As part of the plea agreement, the state entered a number of nolles on other charges in the three files, including a second burglary in the second degree and two charges of credit card theft. In addition, the state entered a nolle in a fourth case pending against the petitioner, and agreed not to pursue a violation of probation warrant; instead agreeing that the petitioner's probation could be terminated in light of his pleas to the other charges. As part of the plea agreement, the petitioner was to receive a sentence of 20 years to serve, suspended after 15 years, with 3 years of probation. Had the petitioner been convicted on all crimes charged, and found in violation of his probation, his total exposure was over 100 years of incarceration.
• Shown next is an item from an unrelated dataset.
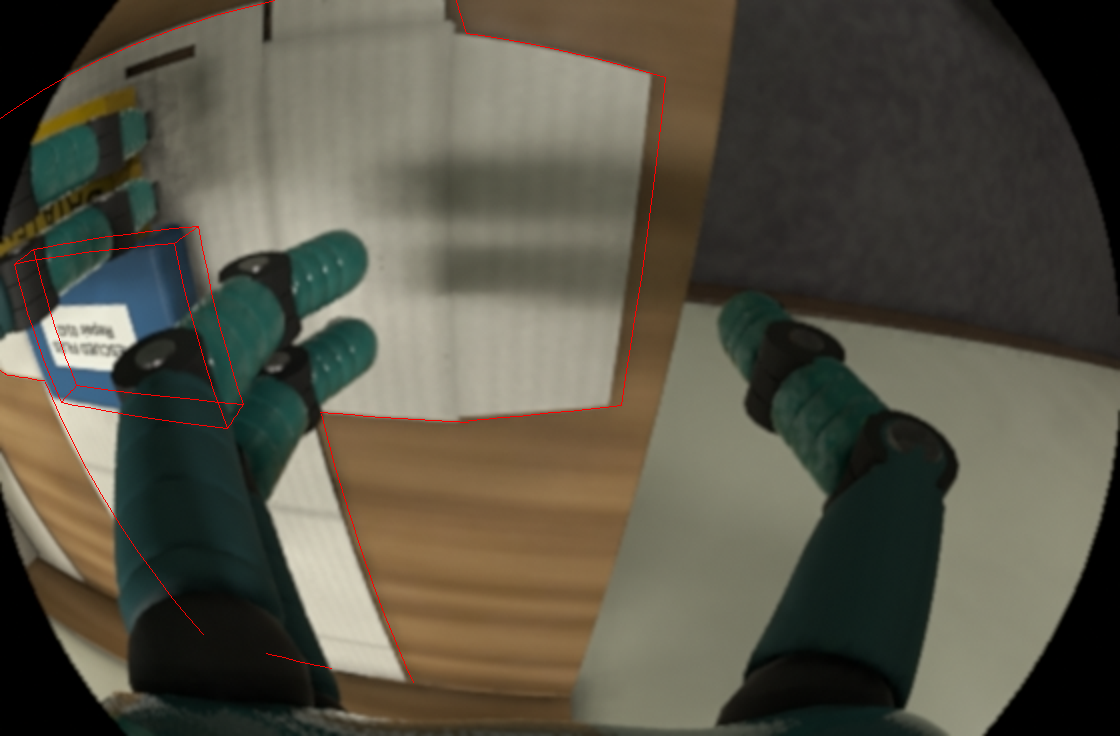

After accepting the petitioner's pleas, the court ordered that a presentence investigation report be prepared. On May 9, 2008, the court sentenced the petitioner in accordance with the agreed upon recommended sentence. The petitioner at no time prior to the court imposing sentence asked to withdraw his plea. Nor did the petitioner take an appeal seeking to set aside his plea.2 The petitioner was represented in all of his matters by Attorney Charles Kurmay.
The petitioner claims that Attorney Kurmay was ineffective because he failed to advise the petitioner that he had a defense to the various criminal charges. In particular, the petitioner claims that he was mentally unstable during the events of June 28, 2007 due to a troubled upbringing that included being sexually assaulted by a friend's uncle in 1994. He claims that his girlfriend's disclosures a few days before June 28, 2007 that she and her mother were being harassed by an individual who had previously sexually assaulted her brought back the anxiety and shame that he still experienced from his sexual assault, and directly contributed to his actions that led to his arrest on June 28, 2007. He claims that Attorney Kurmay failed to advise him that his troubled history and the mental state produced therefrom could have provided a defense to the intent elements of the various charges to which he pled guilty. The petitioner further claims that Attorney Kurmay failed to have a psychological evaluation done of the petitioner in support of such a defense.
LEGAL STANDARD
“The principal purpose of the writ of habeas corpus is to serve as a bulwark against convictions that violate fundamental fairness ․ To mount a successful collateral attack on his conviction, a prisoner must demonstrate a miscarriage of justice or other prejudice and not merely an error which might entitle him to relief on appeal ․ In order to demonstrate such a fundamental unfairness or miscarriage of justice, the petitioner should be required to show that he is burdened by an unreliable conviction.” (Citations omitted; internal quotation marks omitted.) Summerville v. Warden, 229 Conn. 397, 419, 641 A.2d 1356 (1994). Here, the petitioner claims that the ineffective assistance of his trial counsel has led to such a result. “A convicted defendant's claim that counsel's assistance was so defective as to require reversal of a conviction ․ has two components. First, the defendant must show that counsel's performance was deficient ․ Second, the defendant must show that the deficient performance prejudiced the defense ․ Unless a defendant makes both showings, it cannot be said that the conviction ․ resulted from a breakdown in the adversary process that renders the result unreliable. Strickland v. Washington, 466 U.S. 668, 687, 104 S.Ct. 2052, 80 L.Ed.2d 674, reh. denied, 467 U.S. 1267, 104 S.Ct. 3562, 82 L.Ed.2d 864 (1984).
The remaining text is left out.